Mathematical modelling of the turbulent combustion process is becoming increasingly applied in calculations to assist in the design and analysis of practical combustion devices for efficiency-improvement and emission reduction. The current requirement to accurately predict pollutant emissions in many applications has increased the need for linking turbulent flow calculations and finite- rate chemistry effects in a rigorous way. Several methodologies are available for modelling such interactions, including the transported probability density function (PDF) approach and the conditional moment closure (CMC) method.
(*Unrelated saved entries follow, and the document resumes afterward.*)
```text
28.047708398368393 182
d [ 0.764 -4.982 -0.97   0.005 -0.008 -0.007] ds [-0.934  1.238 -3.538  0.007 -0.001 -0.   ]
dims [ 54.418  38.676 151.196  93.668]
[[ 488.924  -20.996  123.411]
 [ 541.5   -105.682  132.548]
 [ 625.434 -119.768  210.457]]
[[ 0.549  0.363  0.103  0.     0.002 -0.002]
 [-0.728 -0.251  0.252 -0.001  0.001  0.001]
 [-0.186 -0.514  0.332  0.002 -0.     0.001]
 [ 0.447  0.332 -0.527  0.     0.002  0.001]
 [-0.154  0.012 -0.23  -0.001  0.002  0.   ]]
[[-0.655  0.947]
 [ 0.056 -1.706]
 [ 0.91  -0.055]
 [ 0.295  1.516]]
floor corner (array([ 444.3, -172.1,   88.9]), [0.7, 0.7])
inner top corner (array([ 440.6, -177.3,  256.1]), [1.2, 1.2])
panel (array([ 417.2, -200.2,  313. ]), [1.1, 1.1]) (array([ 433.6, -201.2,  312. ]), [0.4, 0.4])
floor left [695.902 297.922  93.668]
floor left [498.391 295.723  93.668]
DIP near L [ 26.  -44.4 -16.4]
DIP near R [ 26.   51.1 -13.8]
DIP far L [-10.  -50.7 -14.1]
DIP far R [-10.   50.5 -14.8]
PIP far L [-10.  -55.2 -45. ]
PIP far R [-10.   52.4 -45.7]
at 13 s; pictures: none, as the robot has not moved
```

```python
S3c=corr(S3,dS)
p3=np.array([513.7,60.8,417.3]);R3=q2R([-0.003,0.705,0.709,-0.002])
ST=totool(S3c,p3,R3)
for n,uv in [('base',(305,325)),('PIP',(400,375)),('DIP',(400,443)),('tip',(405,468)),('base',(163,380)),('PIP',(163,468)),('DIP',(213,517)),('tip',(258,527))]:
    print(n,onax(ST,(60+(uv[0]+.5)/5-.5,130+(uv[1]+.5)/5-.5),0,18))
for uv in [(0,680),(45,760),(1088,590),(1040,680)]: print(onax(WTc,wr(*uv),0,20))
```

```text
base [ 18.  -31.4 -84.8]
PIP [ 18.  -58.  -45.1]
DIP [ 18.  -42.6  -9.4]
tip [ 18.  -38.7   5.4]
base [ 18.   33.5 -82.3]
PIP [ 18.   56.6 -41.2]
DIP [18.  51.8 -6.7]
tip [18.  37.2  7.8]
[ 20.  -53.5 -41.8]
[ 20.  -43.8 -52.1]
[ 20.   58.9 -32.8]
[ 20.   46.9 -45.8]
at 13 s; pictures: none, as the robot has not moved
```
Although in the early stages of its development, the CMC method has been shown to be a promising technique for predicting a wide range of practical problems. These include both premixed and non-premixed combustion, relatively slow chemistry effects, and ignition and extinction phenomena. This study concerns the CMC approach, and addresses the application of a number of models to a wide range of flows displaying varied compositions and geometries, including hydrogen and methane, and rim-stable and lifted jets. The impact of the choice of chemistry mechanism is considered for all the flows, and a higherorder
CMC chemistry closure is investigated for the hydrogen flames. Analysis is made as to the ability of a parabolic CMC model to predict such flows, and the performance of the sub-model interactions is also reported on. The method of
coupling the turbulent mixing field and the chemical kine tics is also investigated, and the effects of Reynolds stress and k - E turbulence closures upon subsequent
CMC calculations are compared in all the flows considered.
Overall, the results shown and conclusions drawn are very promising with respect to the possible future development of CMC. Requirements essential for this step forward of CMC methodologies for use in modelling practical geometries are specified, and an outline for the continuation of these studies is presented.